这位老兄带着一种十分不解的心情找到当时的一位老副台长倾诉过。

他说:“想好好给台里干点活怎么这么难?我如果也像某些人一样,成天利用电视台的牌子在外面开公司,挣大钱,我也照样可以天天开着小车回来‘骂娘’,指责台里的待遇为何越来越差。可为什么就不能把这些人的积极性调动起来,共同把台办好呢?”

副台长冷笑了一下,答道:“这就是‘逼良为娼’啊!”

“逼良为娼”?台领导都这样认为,简直是当头一棒,差点没把这位老兄打晕过去。这次交谈,让他受到了极大的震惊。

原意为“娼”者,实在是悲哀,但他起码过上了幸福的日子;不愿为“娼”者,同样悲哀着,却只能守护着自己做人的良心。但是,在这“笑贫不笑娼”的社会,良心却显得是如此的苍白。这是何等的悲哀!

三、愚者的悲哀。

愚者,无能者。有想干事而干不好事的,也有干不好事凑合着干的,更有知道干不好事,压根就再不想干的。这些个愚者们在台里占了绝大部分。

这些人虽基本都有些“背景”,但也自发的分化成了三种类别。

第一类是确实想干些活的。虽然干不好,但却起码在干。这类人的悲哀是干得太辛苦,且常常要遭到被人瞧不起。他们是硬要贴电视这块金,入错了行当,自己折磨自己。

第二类是依仗着“靠山”根本就不干活的。不干也就罢了,可他大部分时间闲着没事,便全都用在了惹是生非上。这种人就像喝酒没人陪不过瘾一样,自己“悲哀”着,还要找上几个垫背的与他一起“悲哀”。

第三类人便是直接转化成了“奴才”的。这类人或许“靠山”不硬,或许没有“靠山”,当“奴才”是他们唯一的出路。但起码他们还有些事业心,知道业务干不好,便投机钻营为自己捞个一官半职干干,不但不会再遭干活者看低,还可以指手画脚地指挥起干活者来。这些人是愚者中的较为聪明者,投入最少,回报最丰。他们真正的“悲哀”只有他们自己最清楚。

一个台的栏目和节目,假如都被这些人指挥者,那悲哀的就不只是单单这些人自己了。

四、临工的悲哀。

现在支撑着广东台节目播出的中流砥柱,基本是临工。你可到编辑机房一看,几乎见不到一两个“正式”的。平时里也偶有几个凭良心干活的“正式”,还常常地被外人误以为是了临工。

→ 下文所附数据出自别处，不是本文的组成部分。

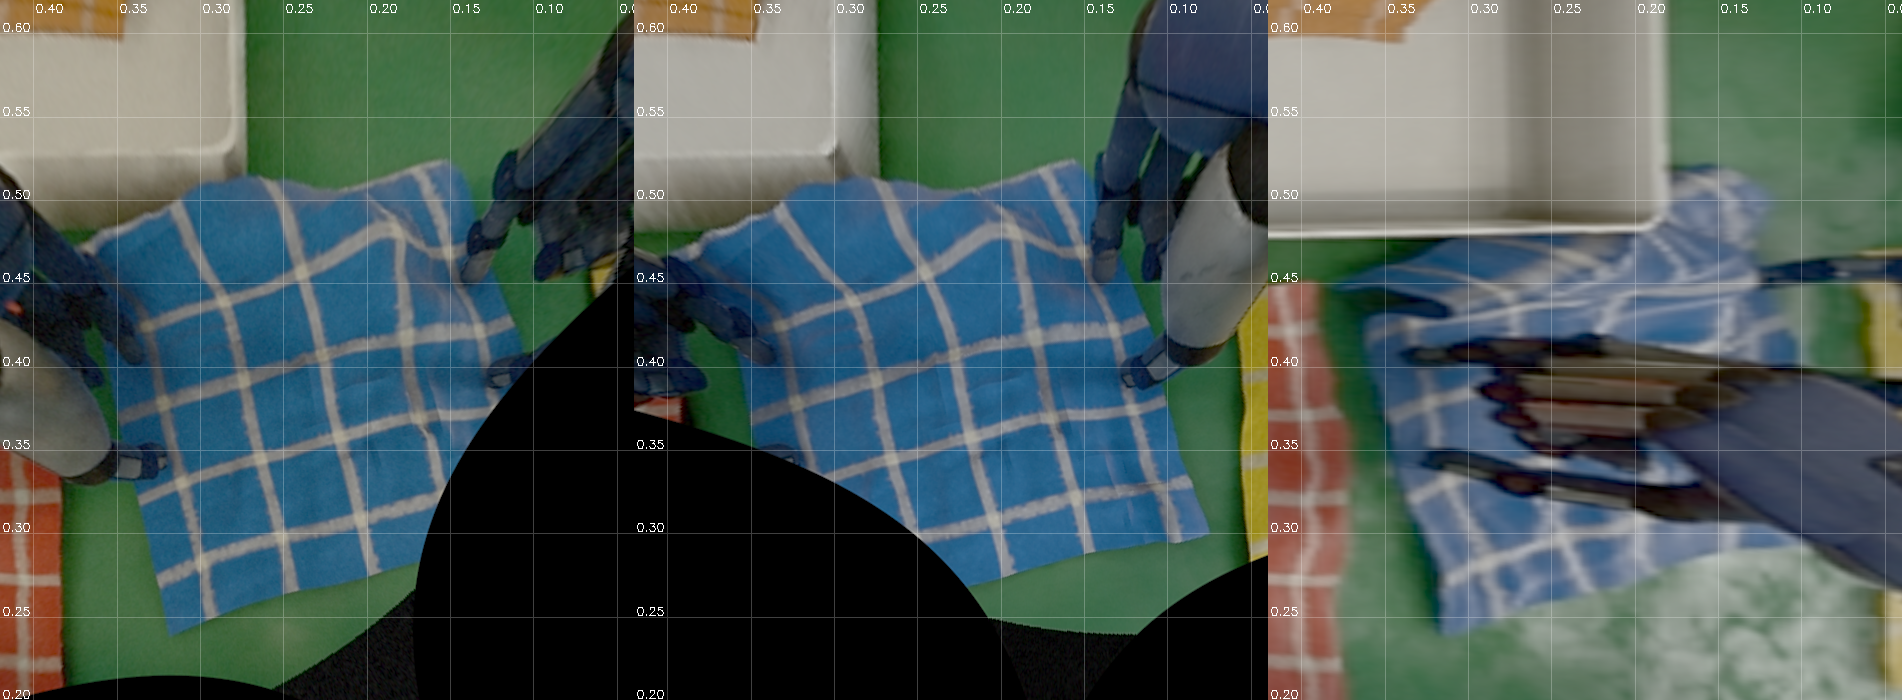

临工们为何这般心甘情愿的当牛做马,任劳任怨?道理很简单,他们深知,干得再好也是“小妾”,永远也修不到“正房”,只好全力以赴先保住自己“小妾”的地位。他们心里明白着,“正房”们都不管节目质量,“小妾”们管它干什么?管了又有何用?其实有许多临工经过多年的磨炼,已远远超过了那些占着茅坑不拉屎的。

那些众多的“正房”们都干什么去了呢?不得而知。只有一种听到:既然贵台不爱我们,我们爱她又有何用?不如利用这块牌子干些自己的事,挣些自己的钱。一时间流行着一种独创的语言,同事们台内见面时常说“你们台怎么样怎么样”。除了听到,还有一种看到:台里的收入一降再降,可办公楼前楼后的小车却越排越长,台外的私房也越买越大。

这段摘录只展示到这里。